= Shutter lag =

Delay when taking photos in photography

In photography, shutter lag is the delay between triggering the shutter and when the photograph is actually recorded, which includes all lag between when the shutter button is pressed and when the photo is taken, including metering and focus lag. It can be mitigated to an extent by pre-focusing and readying for action.

== Film cameras ==
In film cameras, the delay is caused by the mechanism inside the camera that opens the shutter, exposing the film. Because the process is mechanical, however, and relatively brief, shutter lag in film cameras is often only noticeable (and of any concern) to professionals. SLRs have a slight additional lag due to the time it takes to move the mirror out of the way.

== Digital cameras ==
Shutter lag is much more of a problem with digital cameras, although higher cost models tend to have less lag.
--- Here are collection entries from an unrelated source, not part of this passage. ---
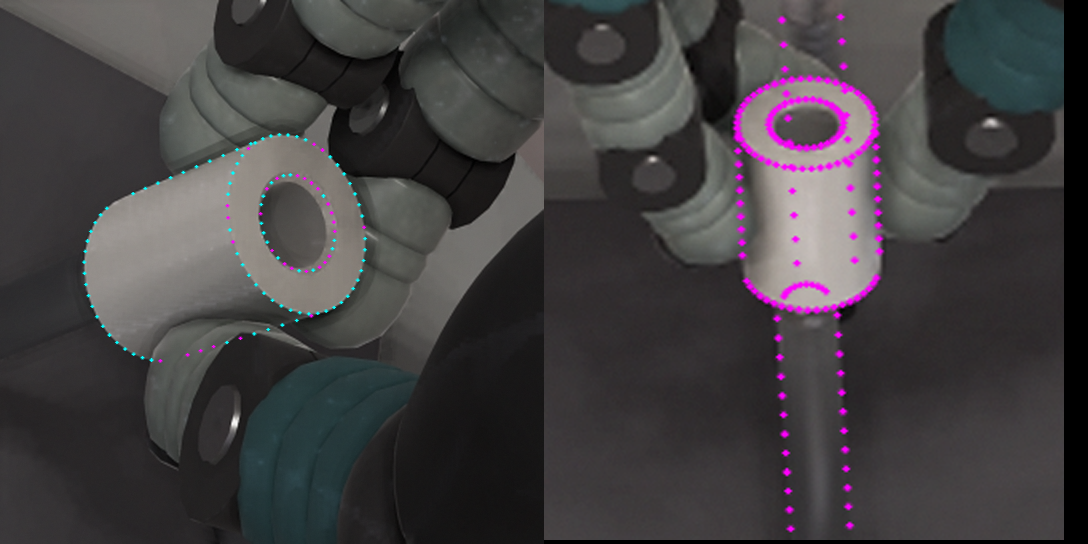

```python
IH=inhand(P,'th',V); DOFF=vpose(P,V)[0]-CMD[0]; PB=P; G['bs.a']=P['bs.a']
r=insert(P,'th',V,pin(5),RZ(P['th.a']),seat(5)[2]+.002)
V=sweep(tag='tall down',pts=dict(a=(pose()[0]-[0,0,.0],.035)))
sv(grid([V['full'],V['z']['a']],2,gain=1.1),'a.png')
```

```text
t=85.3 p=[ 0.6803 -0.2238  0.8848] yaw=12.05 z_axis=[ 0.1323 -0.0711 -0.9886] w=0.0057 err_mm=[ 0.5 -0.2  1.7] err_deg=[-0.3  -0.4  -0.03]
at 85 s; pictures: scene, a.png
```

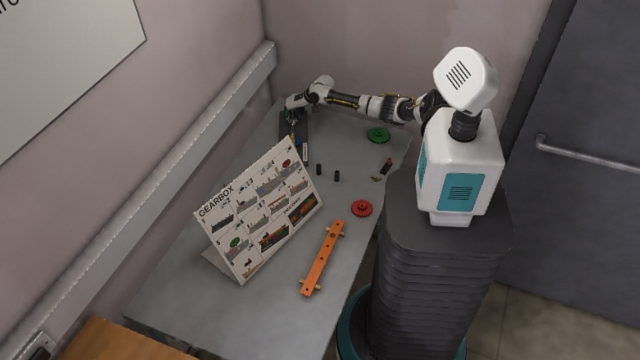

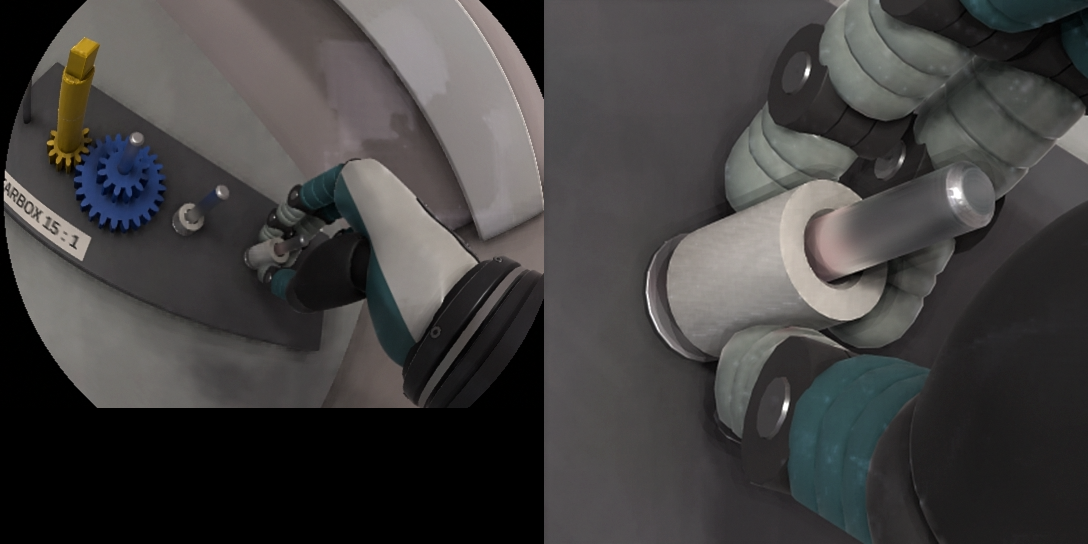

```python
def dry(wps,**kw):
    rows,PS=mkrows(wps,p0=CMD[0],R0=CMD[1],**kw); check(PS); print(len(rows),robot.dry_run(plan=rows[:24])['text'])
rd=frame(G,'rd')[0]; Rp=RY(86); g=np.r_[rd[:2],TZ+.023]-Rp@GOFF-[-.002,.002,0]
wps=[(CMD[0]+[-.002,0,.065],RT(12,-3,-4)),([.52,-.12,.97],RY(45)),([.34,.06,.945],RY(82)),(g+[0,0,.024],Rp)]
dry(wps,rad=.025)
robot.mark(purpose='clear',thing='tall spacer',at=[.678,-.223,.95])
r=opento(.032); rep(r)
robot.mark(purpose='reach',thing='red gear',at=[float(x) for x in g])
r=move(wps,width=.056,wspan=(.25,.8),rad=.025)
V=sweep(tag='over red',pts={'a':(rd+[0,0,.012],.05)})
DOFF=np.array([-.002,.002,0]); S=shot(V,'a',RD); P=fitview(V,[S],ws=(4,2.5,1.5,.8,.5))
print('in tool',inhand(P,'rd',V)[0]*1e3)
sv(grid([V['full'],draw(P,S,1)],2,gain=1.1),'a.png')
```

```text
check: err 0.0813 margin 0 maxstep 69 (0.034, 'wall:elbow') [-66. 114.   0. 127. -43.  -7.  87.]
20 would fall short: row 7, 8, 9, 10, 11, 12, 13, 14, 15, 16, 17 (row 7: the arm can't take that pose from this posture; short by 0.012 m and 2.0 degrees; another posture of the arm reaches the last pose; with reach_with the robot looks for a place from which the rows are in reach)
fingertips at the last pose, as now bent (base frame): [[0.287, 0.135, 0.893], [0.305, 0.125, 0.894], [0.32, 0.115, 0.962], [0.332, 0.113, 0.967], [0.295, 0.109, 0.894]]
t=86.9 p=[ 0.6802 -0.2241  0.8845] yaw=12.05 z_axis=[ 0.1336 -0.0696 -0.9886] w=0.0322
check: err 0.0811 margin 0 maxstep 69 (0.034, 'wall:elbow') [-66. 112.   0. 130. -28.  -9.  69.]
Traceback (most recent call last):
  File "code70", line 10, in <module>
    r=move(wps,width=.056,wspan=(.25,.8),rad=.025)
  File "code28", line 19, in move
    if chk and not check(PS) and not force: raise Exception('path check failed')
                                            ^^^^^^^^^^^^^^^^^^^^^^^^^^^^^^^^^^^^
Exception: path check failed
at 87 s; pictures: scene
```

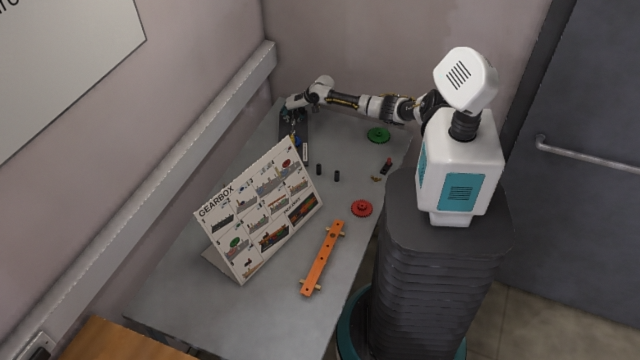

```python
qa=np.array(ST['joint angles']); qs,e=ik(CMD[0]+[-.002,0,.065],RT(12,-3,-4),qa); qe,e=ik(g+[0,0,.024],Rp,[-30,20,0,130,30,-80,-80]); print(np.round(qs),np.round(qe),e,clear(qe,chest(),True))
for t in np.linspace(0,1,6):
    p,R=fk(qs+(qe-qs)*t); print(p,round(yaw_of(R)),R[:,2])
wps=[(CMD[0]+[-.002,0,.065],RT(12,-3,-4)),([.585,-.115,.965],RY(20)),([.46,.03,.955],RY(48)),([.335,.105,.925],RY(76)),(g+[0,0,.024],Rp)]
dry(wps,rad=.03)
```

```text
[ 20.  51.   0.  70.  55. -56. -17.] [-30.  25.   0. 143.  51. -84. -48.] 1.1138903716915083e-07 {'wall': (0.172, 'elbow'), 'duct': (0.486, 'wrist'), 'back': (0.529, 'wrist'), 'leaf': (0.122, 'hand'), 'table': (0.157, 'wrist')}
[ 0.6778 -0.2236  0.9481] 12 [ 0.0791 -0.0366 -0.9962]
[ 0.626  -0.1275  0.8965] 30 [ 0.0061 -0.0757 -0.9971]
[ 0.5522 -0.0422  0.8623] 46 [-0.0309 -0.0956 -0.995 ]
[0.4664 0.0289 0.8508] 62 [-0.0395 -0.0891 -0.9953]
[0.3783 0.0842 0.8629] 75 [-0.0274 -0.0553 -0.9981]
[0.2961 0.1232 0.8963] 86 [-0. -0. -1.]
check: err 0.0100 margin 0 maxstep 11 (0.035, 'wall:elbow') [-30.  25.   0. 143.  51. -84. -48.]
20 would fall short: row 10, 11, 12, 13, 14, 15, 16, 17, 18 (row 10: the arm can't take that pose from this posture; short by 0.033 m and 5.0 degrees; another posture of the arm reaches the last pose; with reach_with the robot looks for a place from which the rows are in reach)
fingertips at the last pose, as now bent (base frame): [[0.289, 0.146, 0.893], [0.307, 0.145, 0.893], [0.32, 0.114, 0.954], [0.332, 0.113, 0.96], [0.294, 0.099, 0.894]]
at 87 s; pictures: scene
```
The comet-tail artifact that early CCD sensors suffered from was significantly reduced by the invention of the pinned photodiode (PPD). It was invented by Nobukazu Teranishi, Hiromitsu Shiraki and Yasuo Ishihara at NEC in 1980. The "pinned photodiode" is a photodetector structure used in almost all charge-coupled device (CCD) and CMOS image sensors (CIS) due to its low noise, high quantum efficiency and low dark current. In 1987, the PPD began to be incorporated into most CCD devices, becoming a fixture in consumer electronic video cameras and then digital still cameras. The PPD has since been used in most CCD sensors and then CMOS sensors.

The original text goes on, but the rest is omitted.